Sammlung der Entscheidungen des Schweizerischen Bundesgerichts
Collection des arrêts du Tribunal fédéral suisse
Raccolta delle decisioni del Tribunale federale svizzero

BGE 114 V 310



114 V 310

57. Auszug aus dem Urteil vom 26. August 1988 i.S. Schweizerische
Unfallversicherungsanstalt gegen W. und Versicherungsgericht des Kantons
Thurgau Regeste

    Art. 18 Abs. 2 UVG, Art. 28 Abs. 4 UVV: Invaliditätsbemessung.

    - Die Praxis zur allgemeinen Methode des Einkommensvergleichs in der
Invalidenversicherung gilt grundsätzlich in gleicher Weise auch im Rahmen
von Art. 18 Abs. 2 UVG (Erw. 3a).

    - Im Rahmen von Art. 28 Abs. 4 UVV hat zum Vergleich eine Person
mit den gleichen beruflichen und persönlichen Fähigkeiten zu dienen,
wie sie der Rentenbewerber aufweist. Für die hypothetischen Validen-
und Invalideneinkommen ist massgebend, was diese Person auf dem ihr
offenstehenden ausgeglichenen Arbeitsmarkt zumutbarerweise verdienen könnte
(Erw. 4a).

Auszug aus den Erwägungen:

                      Aus den Erwägungen:

Erwägung 1

    1.- a) Wird der Versicherte infolge eines Unfalles invalid, so
hat er Anspruch auf eine Invalidenrente (Art. 18 Abs. 1 UVG). Als
invalid gilt, wer voraussichtlich bleibend oder für längere Zeit in
seiner Erwerbsfähigkeit beeinträchtigt ist. Für die Bestimmung des
Invaliditätsgrades wird das Erwerbseinkommen, das der Versicherte
nach Eintritt der unfallbedingten Invalidität und nach Durchführung
allfälliger Eingliederungsmassnahmen durch eine ihm zumutbare Tätigkeit bei
ausgeglichener Arbeitsmarktlage erzielen könnte, in Beziehung gesetzt zum
Erwerbseinkommen, das er erzielen könnte, wenn er nicht invalid geworden
wäre (Art. 18 Abs. 2 UVG). Der Bundesrat kann ergänzende Vorschriften
über die Bestimmung des Invaliditätsgrades erlassen (Art. 18 Abs. 3 UVG).

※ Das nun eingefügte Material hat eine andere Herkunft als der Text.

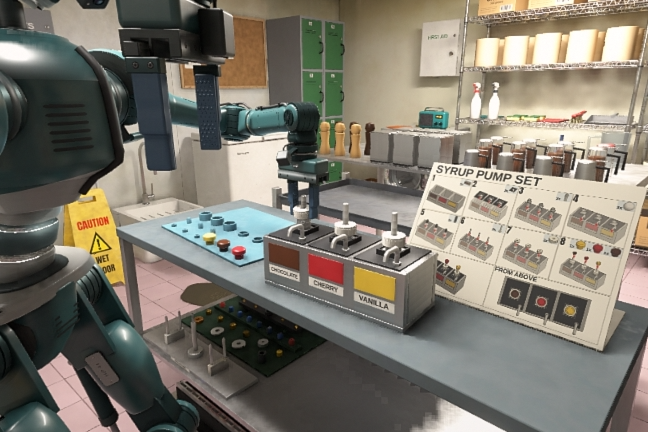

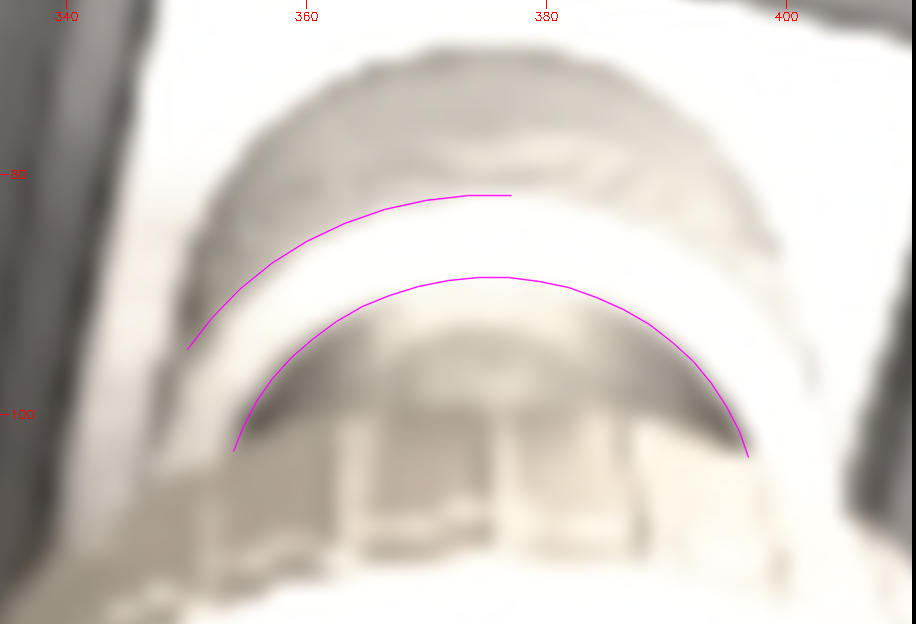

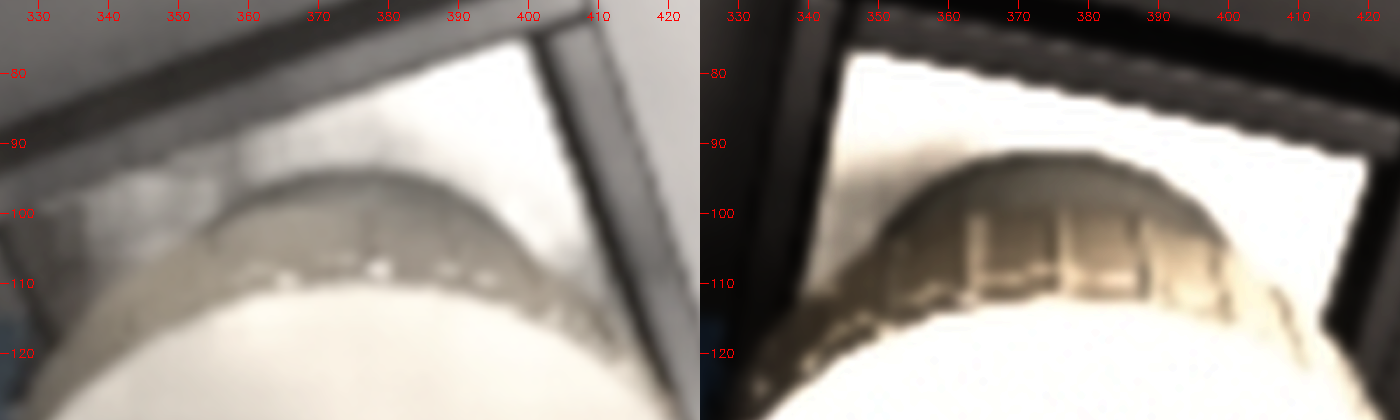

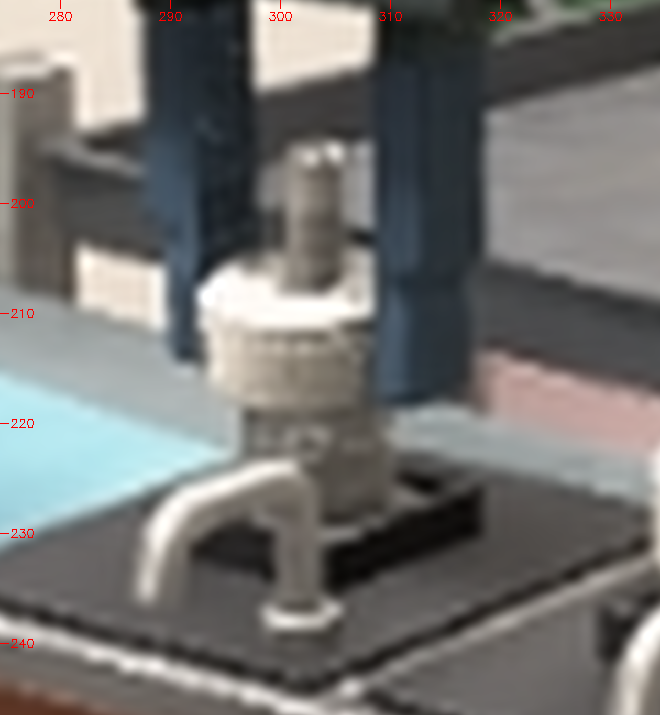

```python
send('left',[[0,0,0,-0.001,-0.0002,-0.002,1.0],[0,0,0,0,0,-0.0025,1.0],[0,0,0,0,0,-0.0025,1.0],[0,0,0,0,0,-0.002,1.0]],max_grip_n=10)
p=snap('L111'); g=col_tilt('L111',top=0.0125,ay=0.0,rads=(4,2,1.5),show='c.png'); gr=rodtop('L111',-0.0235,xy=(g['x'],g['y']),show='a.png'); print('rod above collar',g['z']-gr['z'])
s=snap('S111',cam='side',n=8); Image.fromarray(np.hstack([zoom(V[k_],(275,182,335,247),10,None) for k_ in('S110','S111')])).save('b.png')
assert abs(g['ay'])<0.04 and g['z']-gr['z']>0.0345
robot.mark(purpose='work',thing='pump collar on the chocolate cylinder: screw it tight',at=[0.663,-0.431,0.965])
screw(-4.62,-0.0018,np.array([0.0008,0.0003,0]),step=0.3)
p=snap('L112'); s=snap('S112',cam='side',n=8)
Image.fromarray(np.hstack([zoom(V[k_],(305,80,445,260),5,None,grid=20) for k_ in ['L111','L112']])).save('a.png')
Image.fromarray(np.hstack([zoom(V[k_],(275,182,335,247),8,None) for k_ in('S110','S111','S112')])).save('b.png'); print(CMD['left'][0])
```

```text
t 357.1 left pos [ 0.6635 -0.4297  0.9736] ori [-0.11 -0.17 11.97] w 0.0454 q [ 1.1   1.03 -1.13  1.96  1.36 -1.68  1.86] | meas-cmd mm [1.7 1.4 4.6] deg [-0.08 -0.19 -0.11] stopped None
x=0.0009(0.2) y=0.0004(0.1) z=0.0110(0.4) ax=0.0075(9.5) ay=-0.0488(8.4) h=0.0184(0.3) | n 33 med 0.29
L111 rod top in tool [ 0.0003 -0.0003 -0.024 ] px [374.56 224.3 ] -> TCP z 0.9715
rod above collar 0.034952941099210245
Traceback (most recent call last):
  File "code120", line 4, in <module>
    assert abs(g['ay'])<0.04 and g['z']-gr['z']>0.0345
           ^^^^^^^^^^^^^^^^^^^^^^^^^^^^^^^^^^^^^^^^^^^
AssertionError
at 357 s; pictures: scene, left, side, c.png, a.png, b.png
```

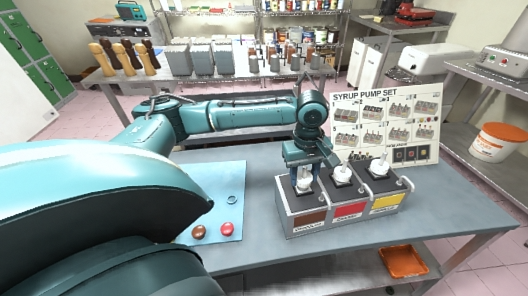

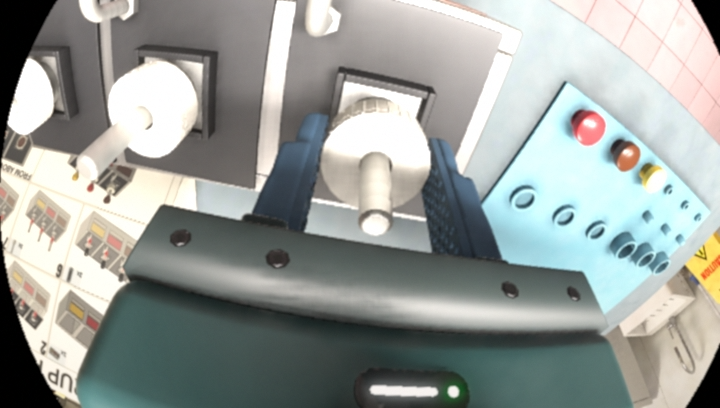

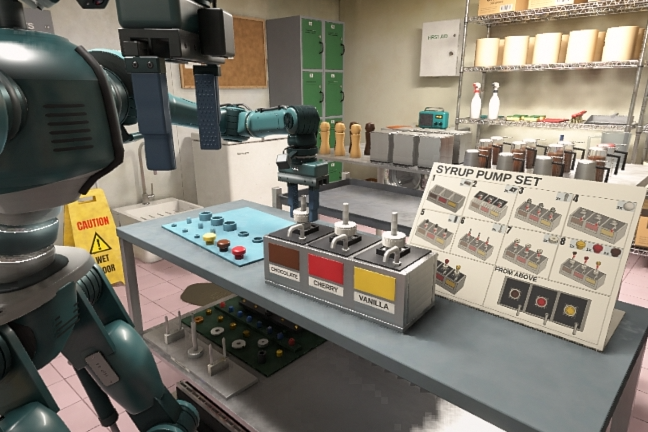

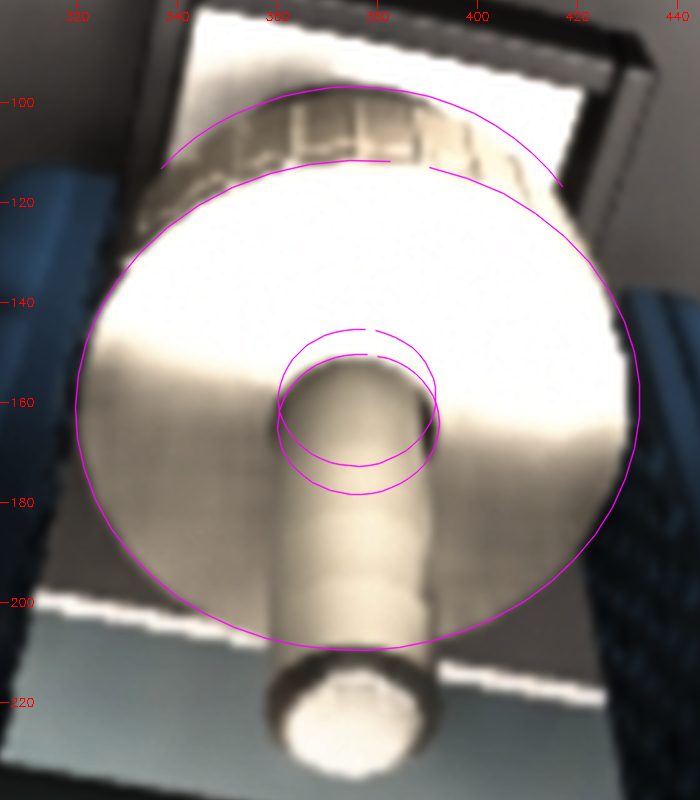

    b) Nimmt ein Versicherter nach dem Unfall die Erwerbstätigkeit
altershalber nicht mehr auf oder wirkt sich das vorgerückte Alter erheblich
als Ursache der Beeinträchtigung der Erwerbsfähigkeit aus, so sind für
die Bestimmung des Invaliditätsgrades die Erwerbseinkommen massgebend,
die ein Versicherter im mittleren Alter bei einer entsprechenden
Gesundheitsschädigung erzielen könnte (Art. 28 Abs. 4 UVV).

Erwägung 2

    2.- Beim 1921 geborenen Beschwerdegegner besteht eine Verkürzung
des rechten Beins nach Hüftarthrodese rechts im Jahre 1967. Er leidet
an arthrotisch bedingten Schmerzen im Bereich der linken Hüfte und
des linken Oberschenkels bei stark eingeschränkter Beweglichkeit des
linken Hüftgelenks. Im weiteren verspürt er ein Unsicherheitsgefühl
im linken Knie infolge erheblicher Instabilität und Insuffizienz
(kreisärztliche Berichte vom 13. Mai und 3. September 1985; Bericht
der Orthopädischen Universitätsklinik Balgrist vom 24. Mai 1985). Die
bisherige körperlich stark belastende Tätigkeit bei der U. AG ist
ihm bei diesen gesundheitlichen Verhältnissen wegen der Gefahr
körperlicher Überbeanspruchung und wegen des erhöhten Unfall- und
Krankheitsrisikos nicht mehr zumutbar. Dagegen darf angenommen werden,
dass ihm leichtere körperliche Arbeit trotz Gesundheitsschaden in
gewissem Rahmen noch möglich gewesen wäre. Aufgrund der zeitlich nur
noch sehr begrenzten Einsatzfähigkeit und der Schonung, die er sich
hiebei hätte auferlegen müssen, dürfte indes die Restarbeitsfähigkeit
kaum mehr in praktisch relevantem Masse verwertbar gewesen sein. Dafür
ist im wesentlichen der Altersfaktor verantwortlich. Denn wie die
untenstehende Invaliditätsbemessung zeigt, wäre der Beschwerdegegner im
mittleren Alter bei gleichem Leiden in wesentlich geringerem Umfange
erwerbsunfähig gewesen, als er es im Dezember 1985 (Rentenbeginn)
war. Das Alter wirkte sich daher im Dezember 1985 erheblich als Ursache
der Beeinträchtigung der Erwerbsfähigkeit des Beschwerdegegners aus.
Schweizerische Unfallversicherungsanstalt (SUVA) und Vorinstanz haben
daher zu Recht Art. 28 Abs. 4 UVV zur Anwendung gebracht. Somit ist bei der
Bestimmung des Invaliditätsgrades auf die hypothetischen Erwerbseinkommen
mit und ohne Invalidität abzustellen, welche ein Versicherter im mittleren
Alter bei entsprechendem Gesundheitsschaden erzielen könnte.

Erwägung 3

    3.- a) Die SUVA hat nach den vorliegenden Akten keinen
Einkommensvergleich angestellt, sondern ohne Angabe von Einkommensfaktoren
einen Invaliditätsgrad von 30% (Verfügung vom 19. November 1985)
bzw. 50% (Einspracheentscheid vom 9. Januar 1986) angenommen. Sie hat
dieses Verfahren in der vorinstanzlichen Beschwerdevernehmlassung damit
begründet, dass an die Ermittlung des Invaliditätsgrades nicht zu hohe
Anforderungen gestellt werden dürften, weil dadurch der Verwaltungsaufwand
unverhältnismässig würde und die Praktikabilität nicht mehr gewährleistet
wäre. Dem kann nicht beigepflichtet werden.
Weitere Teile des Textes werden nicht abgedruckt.